Let's start with those projects that have completely shut down or ceased operations. Most of them were already dead by 2025, leaving only the community's regret and sporadic attempts at maintenance.
The privacy blockchain Penumbra shut down completely, with the team leaving. Although the chain was barely kept afloat by a community, it was essentially ignored, becoming a prime example of a "completely dead" blockchain. Pryzm also shut down entirely, and Comdex and Kujira collapsed one after another. The latter even took away sub-projects such as Fusion and Levana, causing the entire DeFi ecosystem to break down.
Stride officially went offline and ceased operations; Quasar and Tower subsequently died out; Picasso/Composable crashed, trapping SOL assets brought in via bridge, leaving users with nothing. Drop abandoned TGE and went offline, Milkyway shut down, Demex failed to recover after the hacking incident, and Evmos was essentially dead.
These projects cover multiple sectors such as DEX, lending, privacy, and NFT, mostly due to sluggish growth, insufficient revenue, team turnover, and the long-term aftershocks of Terra's collapse.
Meanwhile, some projects have chosen to migrate to non-Cosmos stacks, which could be seen as a major backstab to the Cosmos narrative. Besides Noble, Sei also previously decided to abandon its dual-stack architecture during the SIP-3 upgrade, planning to retain only the EVM chain until mid-2026.
Akash is migrating to Solana, while projects such as Elys, pStake, Jackal, and Omniflix are migrating to Base. Stargaze has become an independent chain and plans to migrate to Cosmos Hub. Shade Protocol (renamed Feather) has first migrated to Sei and may further become EVM-based in the future.
The core motivations behind these migrations are almost identical: the EVM ecosystem offers far superior developer tools, liquidity, and market size compared to Cosmos, leading projects to vote with their feet and choose to follow the funding and opportunities.
Another batch of projects, while not dead, have entered maintenance mode or resource redirection, resulting in slow progress.
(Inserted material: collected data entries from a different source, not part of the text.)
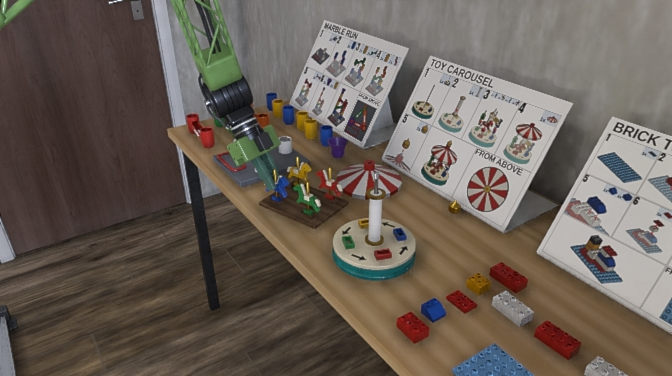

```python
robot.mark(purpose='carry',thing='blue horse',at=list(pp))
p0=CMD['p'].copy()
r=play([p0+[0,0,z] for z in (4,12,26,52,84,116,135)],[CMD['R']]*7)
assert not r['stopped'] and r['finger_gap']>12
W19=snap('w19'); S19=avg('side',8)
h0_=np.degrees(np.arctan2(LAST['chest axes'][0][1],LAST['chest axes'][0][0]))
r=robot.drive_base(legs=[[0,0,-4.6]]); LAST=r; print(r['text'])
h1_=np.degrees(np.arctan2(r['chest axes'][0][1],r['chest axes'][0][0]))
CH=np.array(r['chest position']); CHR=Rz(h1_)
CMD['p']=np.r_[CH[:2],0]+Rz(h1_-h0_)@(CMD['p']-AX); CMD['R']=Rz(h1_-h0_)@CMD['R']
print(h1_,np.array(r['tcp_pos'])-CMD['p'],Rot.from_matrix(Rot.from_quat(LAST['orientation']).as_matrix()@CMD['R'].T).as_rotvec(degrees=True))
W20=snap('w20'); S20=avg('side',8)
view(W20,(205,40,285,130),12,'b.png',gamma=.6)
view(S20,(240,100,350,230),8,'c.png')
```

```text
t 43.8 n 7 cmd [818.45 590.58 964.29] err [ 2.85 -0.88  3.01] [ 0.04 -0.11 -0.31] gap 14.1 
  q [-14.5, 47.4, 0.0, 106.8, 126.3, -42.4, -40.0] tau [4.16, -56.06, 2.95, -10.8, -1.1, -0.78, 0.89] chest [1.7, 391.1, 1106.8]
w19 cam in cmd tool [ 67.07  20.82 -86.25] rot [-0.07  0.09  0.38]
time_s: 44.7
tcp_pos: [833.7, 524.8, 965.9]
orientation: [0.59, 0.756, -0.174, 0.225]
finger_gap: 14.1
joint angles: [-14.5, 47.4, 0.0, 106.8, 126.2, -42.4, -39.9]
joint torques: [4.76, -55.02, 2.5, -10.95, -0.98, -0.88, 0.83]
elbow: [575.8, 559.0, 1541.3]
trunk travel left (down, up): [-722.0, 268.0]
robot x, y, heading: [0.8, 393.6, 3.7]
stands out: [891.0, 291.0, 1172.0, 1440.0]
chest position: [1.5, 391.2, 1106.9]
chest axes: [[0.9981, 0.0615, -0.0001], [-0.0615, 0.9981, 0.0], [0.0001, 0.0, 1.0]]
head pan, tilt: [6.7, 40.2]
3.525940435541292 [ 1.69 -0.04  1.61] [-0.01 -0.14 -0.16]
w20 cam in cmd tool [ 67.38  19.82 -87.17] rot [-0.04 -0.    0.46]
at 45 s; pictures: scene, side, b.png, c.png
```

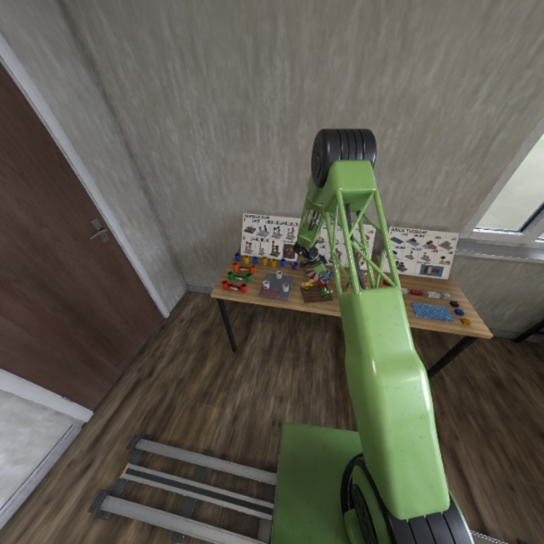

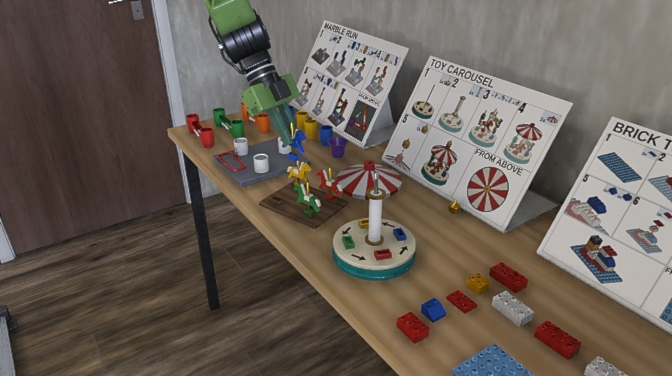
Osmosis has entered maintenance mode. Although it is still maintaining token economics and other updates, team resources have clearly shifted elsewhere, resulting in a significant drop in activity. Astroport is similar, essentially at a standstill. After the Axelar team was acquired by Circle, the original project's influence has sharply diminished. These projects were once the backbone of Cosmos DeFi, but now they have become a microcosm of the ecosystem's decline.
Mantra has undergone restructuring (layoffs and cost optimization in January 2026) and the collapse of the OM token (a drop of nearly 99%), but the project is still progressing. The ERC-20 OM migration is underway, and features such as RWA vaults and launchpad are under development. IBC-compatible RWA EVM L1 will continue to operate.
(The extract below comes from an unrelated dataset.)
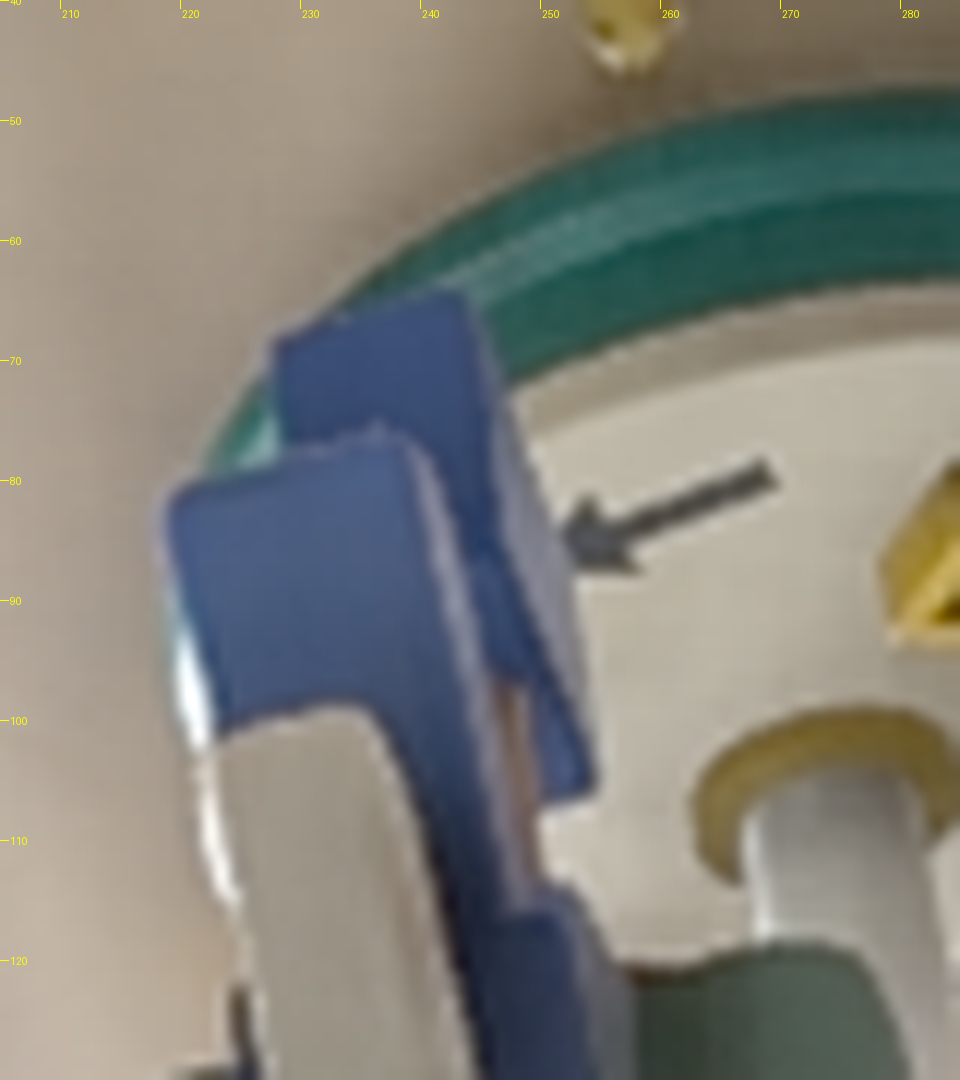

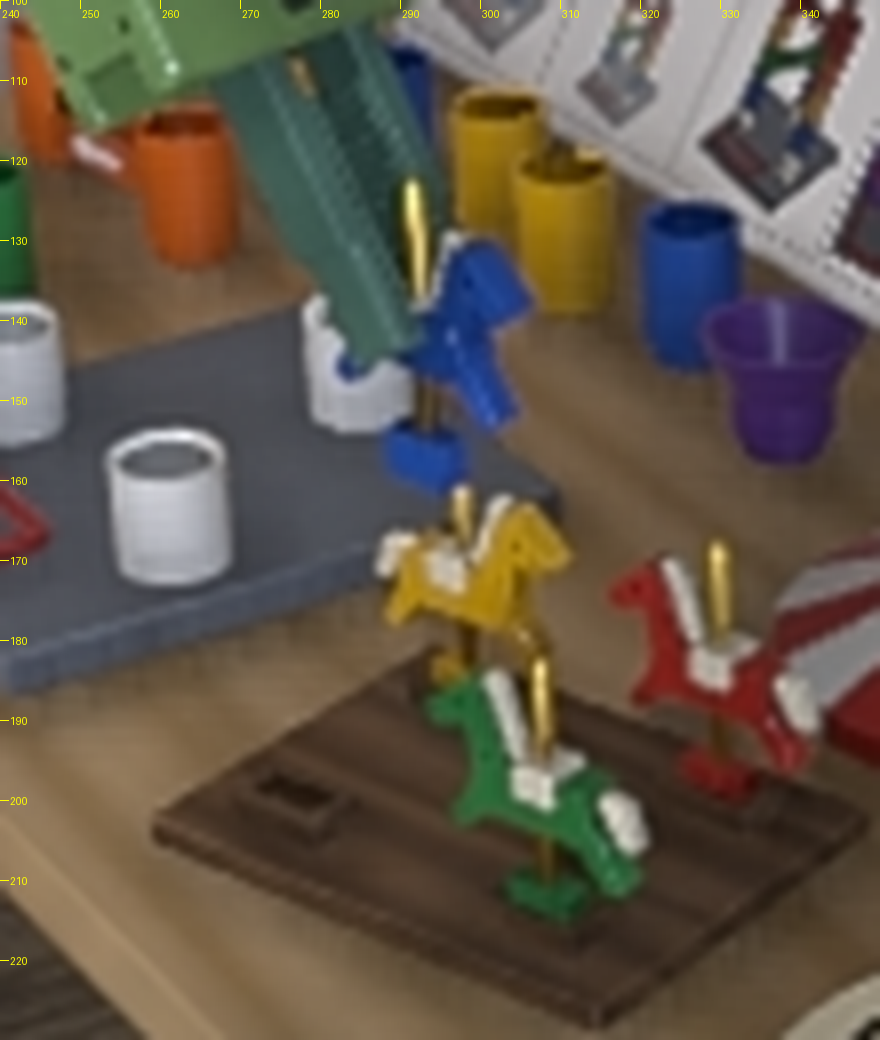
Furthermore, numerous DEXs such as Wynd, Hopers, Junoswap, Loop, and TerraSwap shut down in 2024-2025. Retail DeFi essentially died out, with only institutions and RWA holding on.
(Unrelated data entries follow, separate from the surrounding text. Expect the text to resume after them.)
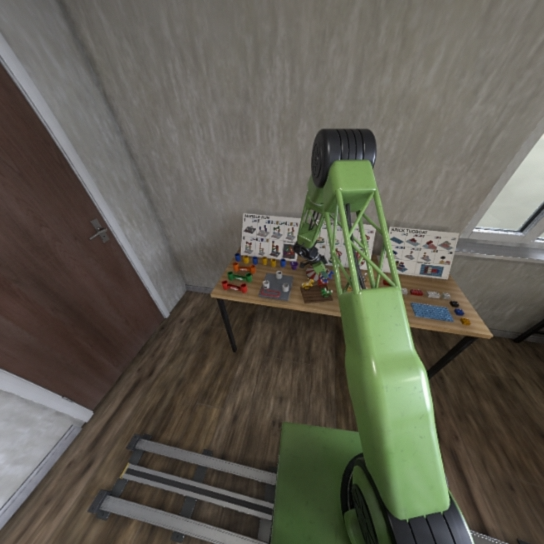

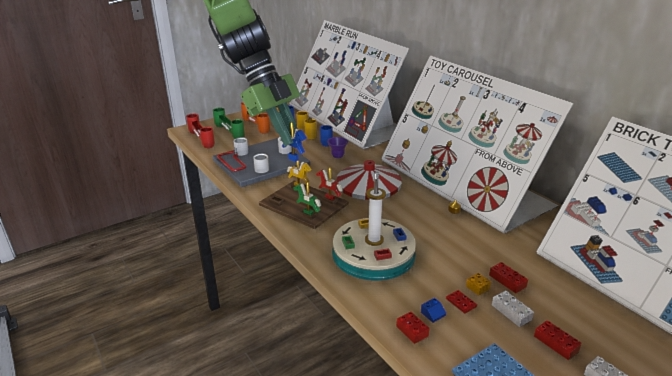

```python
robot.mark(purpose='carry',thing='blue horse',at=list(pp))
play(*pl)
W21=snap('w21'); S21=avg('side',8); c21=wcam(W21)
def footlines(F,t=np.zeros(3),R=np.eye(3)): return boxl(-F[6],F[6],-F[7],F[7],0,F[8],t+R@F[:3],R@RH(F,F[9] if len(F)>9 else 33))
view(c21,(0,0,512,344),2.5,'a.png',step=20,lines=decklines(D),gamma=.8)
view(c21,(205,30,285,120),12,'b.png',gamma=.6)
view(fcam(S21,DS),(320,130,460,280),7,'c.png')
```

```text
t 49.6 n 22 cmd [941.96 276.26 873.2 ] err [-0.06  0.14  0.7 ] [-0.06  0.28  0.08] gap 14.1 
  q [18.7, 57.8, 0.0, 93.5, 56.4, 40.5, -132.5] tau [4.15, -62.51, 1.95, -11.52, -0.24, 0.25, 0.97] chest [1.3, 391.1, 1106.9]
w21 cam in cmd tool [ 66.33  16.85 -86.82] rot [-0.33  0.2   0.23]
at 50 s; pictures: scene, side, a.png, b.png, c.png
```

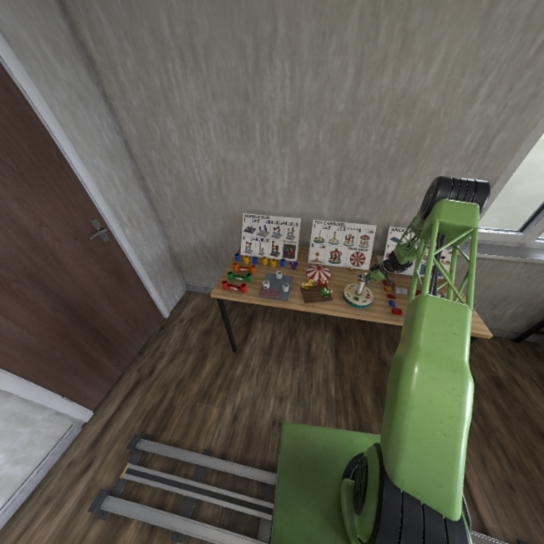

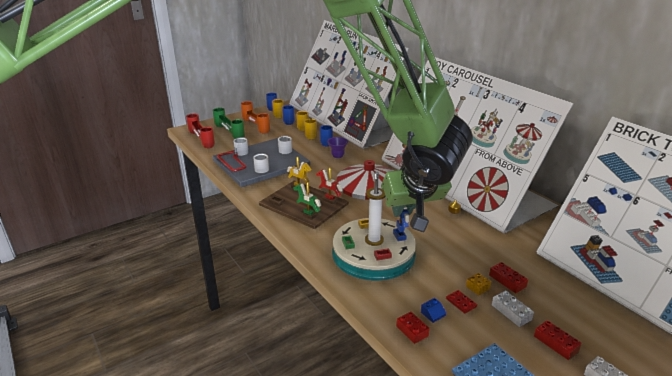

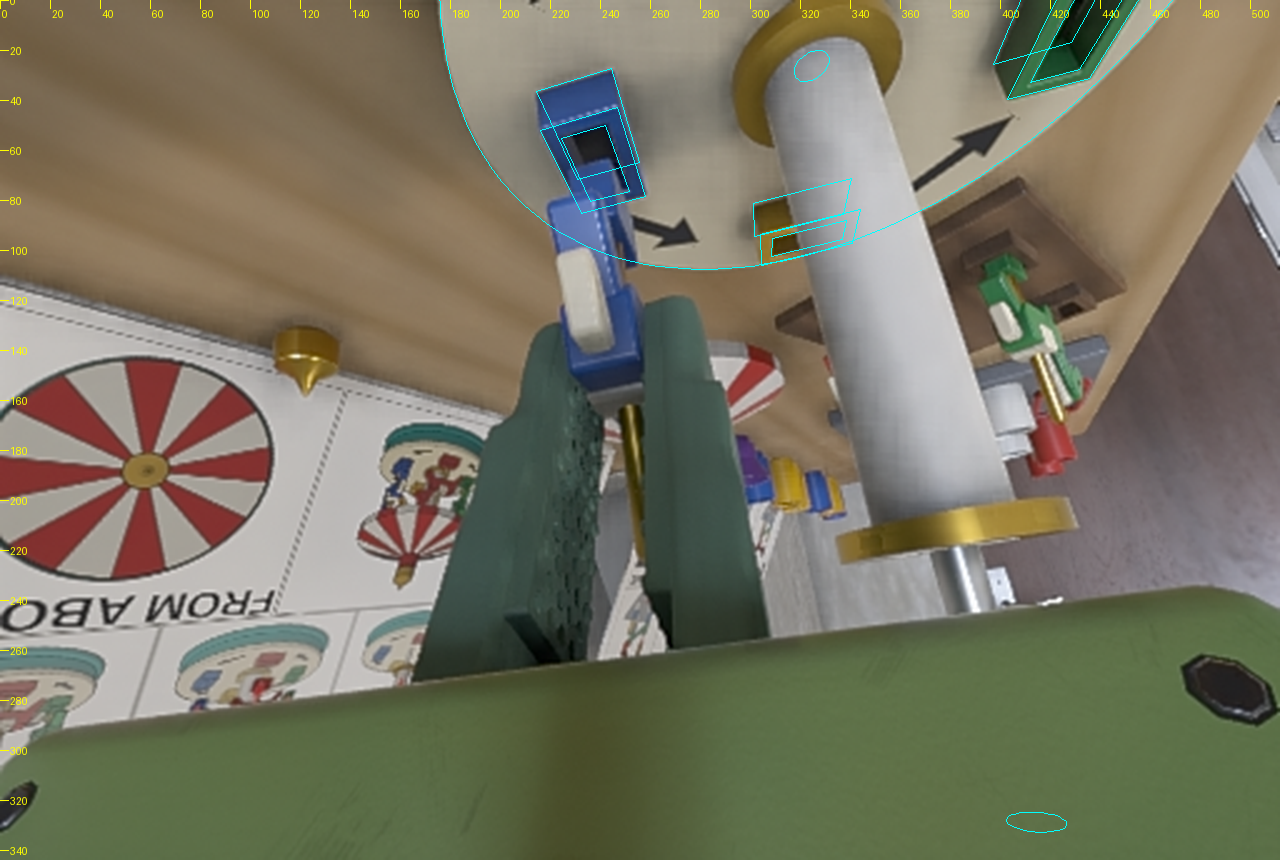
Map of Zones shows that IBC connects to 110 chains, but IBC traffic is highly concentrated in the top few (Noble, Osmosis, Cosmos Hub). Once Noble's liquidity migrates away, the activity level of the entire ecosystem will be further reduced.
Despite the Cosmos 2026 roadmap's attempt to reverse the decline through EVM compatibility and high-performance upgrades, Noble's "departure" undoubtedly reveals a harsh reality: in the face of liquidity, technological narratives often appear pale and powerless.